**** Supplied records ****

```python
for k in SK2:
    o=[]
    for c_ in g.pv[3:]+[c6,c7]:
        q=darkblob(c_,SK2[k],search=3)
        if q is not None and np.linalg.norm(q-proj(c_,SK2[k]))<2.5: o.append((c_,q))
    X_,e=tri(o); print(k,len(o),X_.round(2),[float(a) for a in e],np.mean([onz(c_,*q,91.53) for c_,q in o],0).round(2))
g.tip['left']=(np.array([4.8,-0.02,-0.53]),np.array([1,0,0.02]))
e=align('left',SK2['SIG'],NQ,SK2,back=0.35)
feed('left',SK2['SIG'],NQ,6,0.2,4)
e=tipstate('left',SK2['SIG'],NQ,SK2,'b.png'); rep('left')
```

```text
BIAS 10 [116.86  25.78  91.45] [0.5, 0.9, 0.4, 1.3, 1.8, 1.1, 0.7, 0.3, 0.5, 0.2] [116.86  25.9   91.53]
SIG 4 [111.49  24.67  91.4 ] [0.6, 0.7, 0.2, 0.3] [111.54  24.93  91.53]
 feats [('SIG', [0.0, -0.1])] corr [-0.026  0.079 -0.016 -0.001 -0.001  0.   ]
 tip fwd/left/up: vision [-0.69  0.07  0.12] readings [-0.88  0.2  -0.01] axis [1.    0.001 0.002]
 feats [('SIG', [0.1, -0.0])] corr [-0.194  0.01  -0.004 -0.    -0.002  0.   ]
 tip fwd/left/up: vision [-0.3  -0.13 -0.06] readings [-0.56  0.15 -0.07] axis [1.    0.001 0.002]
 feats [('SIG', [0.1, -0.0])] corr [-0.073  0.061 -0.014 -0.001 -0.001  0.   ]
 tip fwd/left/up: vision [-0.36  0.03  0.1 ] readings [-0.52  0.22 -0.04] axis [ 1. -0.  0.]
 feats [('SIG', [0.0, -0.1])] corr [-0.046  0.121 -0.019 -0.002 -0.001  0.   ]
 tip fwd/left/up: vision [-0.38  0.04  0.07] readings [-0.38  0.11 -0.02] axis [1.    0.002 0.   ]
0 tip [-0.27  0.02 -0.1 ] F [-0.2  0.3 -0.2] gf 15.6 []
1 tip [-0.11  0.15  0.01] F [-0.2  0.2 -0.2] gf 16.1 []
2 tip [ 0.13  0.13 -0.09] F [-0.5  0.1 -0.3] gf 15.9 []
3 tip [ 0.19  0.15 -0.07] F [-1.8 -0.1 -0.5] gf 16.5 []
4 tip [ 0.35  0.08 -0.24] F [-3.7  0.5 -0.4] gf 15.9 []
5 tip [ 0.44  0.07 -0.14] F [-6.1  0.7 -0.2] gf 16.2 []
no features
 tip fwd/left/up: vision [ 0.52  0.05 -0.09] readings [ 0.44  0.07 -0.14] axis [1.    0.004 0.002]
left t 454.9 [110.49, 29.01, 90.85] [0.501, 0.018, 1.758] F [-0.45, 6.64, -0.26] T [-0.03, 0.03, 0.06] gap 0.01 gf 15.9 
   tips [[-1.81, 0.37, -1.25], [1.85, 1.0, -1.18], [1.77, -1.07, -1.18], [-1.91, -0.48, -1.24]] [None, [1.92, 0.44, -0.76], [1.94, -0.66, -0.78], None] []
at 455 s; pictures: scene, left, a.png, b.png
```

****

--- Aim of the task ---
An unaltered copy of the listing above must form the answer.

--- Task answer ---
```python
for k in SK2:
    o=[]
    for c_ in g.pv[3:]+[c6,c7]:
        q=darkblob(c_,SK2[k],search=3)
        if q is not None and np.linalg.norm(q-proj(c_,SK2[k]))<2.5: o.append((c_,q))
    X_,e=tri(o); print(k,len(o),X_.round(2),[float(a) for a in e],np.mean([onz(c_,*q,91.53) for c_,q in o],0).round(2))
g.tip['left']=(np.array([4.8,-0.02,-0.53]),np.array([1,0,0.02]))
e=align('left',SK2['SIG'],NQ,SK2,back=0.35)
feed('left',SK2['SIG'],NQ,6,0.2,4)
e=tipstate('left',SK2['SIG'],NQ,SK2,'b.png'); rep('left')
```

```text
BIAS 10 [116.86  25.78  91.45] [0.5, 0.9, 0.4, 1.3, 1.8, 1.1, 0.7, 0.3, 0.5, 0.2] [116.86  25.9   91.53]
SIG 4 [111.49  24.67  91.4 ] [0.6, 0.7, 0.2, 0.3] [111.54  24.93  91.53]
 feats [('SIG', [0.0, -0.1])] corr [-0.026  0.079 -0.016 -0.001 -0.001  0.   ]
 tip fwd/left/up: vision [-0.69  0.07  0.12] readings [-0.88  0.2  -0.01] axis [1.    0.001 0.002]
 feats [('SIG', [0.1, -0.0])] corr [-0.194  0.01  -0.004 -0.    -0.002  0.   ]
 tip fwd/left/up: vision [-0.3  -0.13 -0.06] readings [-0.56  0.15 -0.07] axis [1.    0.001 0.002]
 feats [('SIG', [0.1, -0.0])] corr [-0.073  0.061 -0.014 -0.001 -0.001  0.   ]
 tip fwd/left/up: vision [-0.36  0.03  0.1 ] readings [-0.52  0.22 -0.04] axis [ 1. -0.  0.]
 feats [('SIG', [0.0, -0.1])] corr [-0.046  0.121 -0.019 -0.002 -0.001  0.   ]
 tip fwd/left/up: vision [-0.38  0.04  0.07] readings [-0.38  0.11 -0.02] axis [1.    0.002 0.   ]
0 tip [-0.27  0.02 -0.1 ] F [-0.2  0.3 -0.2] gf 15.6 []
1 tip [-0.11  0.15  0.01] F [-0.2  0.2 -0.2] gf 16.1 []
2 tip [ 0.13  0.13 -0.09] F [-0.5  0.1 -0.3] gf 15.9 []
3 tip [ 0.19  0.15 -0.07] F [-1.8 -0.1 -0.5] gf 16.5 []
4 tip [ 0.35  0.08 -0.24] F [-3.7  0.5 -0.4] gf 15.9 []
5 tip [ 0.44  0.07 -0.14] F [-6.1  0.7 -0.2] gf 16.2 []
no features
 tip fwd/left/up: vision [ 0.52  0.05 -0.09] readings [ 0.44  0.07 -0.14] axis [1.    0.004 0.002]
left t 454.9 [110.49, 29.01, 90.85] [0.501, 0.018, 1.758] F [-0.45, 6.64, -0.26] T [-0.03, 0.03, 0.06] gap 0.01 gf 15.9 
   tips [[-1.81, 0.37, -1.25], [1.85, 1.0, -1.18], [1.77, -1.07, -1.18], [-1.91, -0.48, -1.24]] [None, [1.92, 0.44, -0.76], [1.94, -0.66, -0.78], None] []
at 455 s; pictures: scene, left, a.png, b.png
```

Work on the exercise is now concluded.